About Eric J. Nisall

Former NY'er, accountant & business consultant, founder of GreenBridge Advisors. Blogging about personal financial, small business topics, and other fun topics at DollarVersity. Fan of the NHL and everything hockey! Follow me on Twitter, Facebook, and on Google+

  • Anonymous

    As a bankruptcy lawyer, I can tell you that being held personally responsible for the trust fund taxes is far more likely than having the business shut down.  But the taxing authorities are the most fearsome creditors out there, with the ability to simply take money from the responsible party’s bank account.  It is simply not worth it to “loan” the employees’ money to your business.  If you can’t make it paying the taxes, you need to revisit your business plan.

    • http://www.dollarversity.com Eric J. Nisall

      I don’t doubt that one bit, Cathy. If I were the taxing agency, I wouldn’t shut the business down either as you are not only not going to be able to collect from the business, but in this economy, the responsible party may not get a job so soon and they won’t be able to pay the debt either.
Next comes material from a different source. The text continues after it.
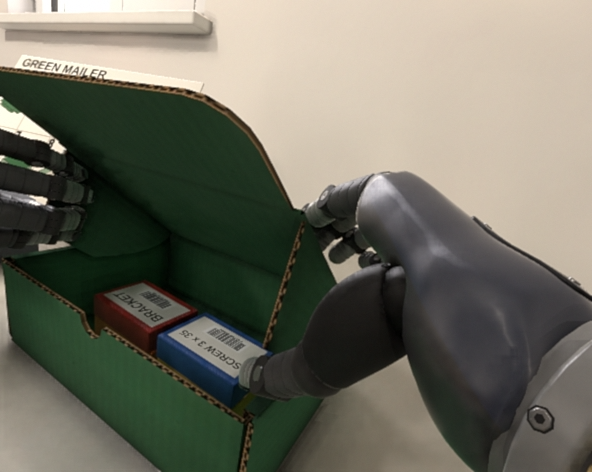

I always say that there are people who are great at what they do, but do not belong running a business, and the people who get involved in this kind of trouble are exactly who I mean.

      And by the way, as an accountant, I am dealing with 2 different clients right now in these situations, one with the IRS, and the other with the Florida Department of Revenue. It’s a frustrating situation when the people simply cannot wrap their brains around what they are doing wrong.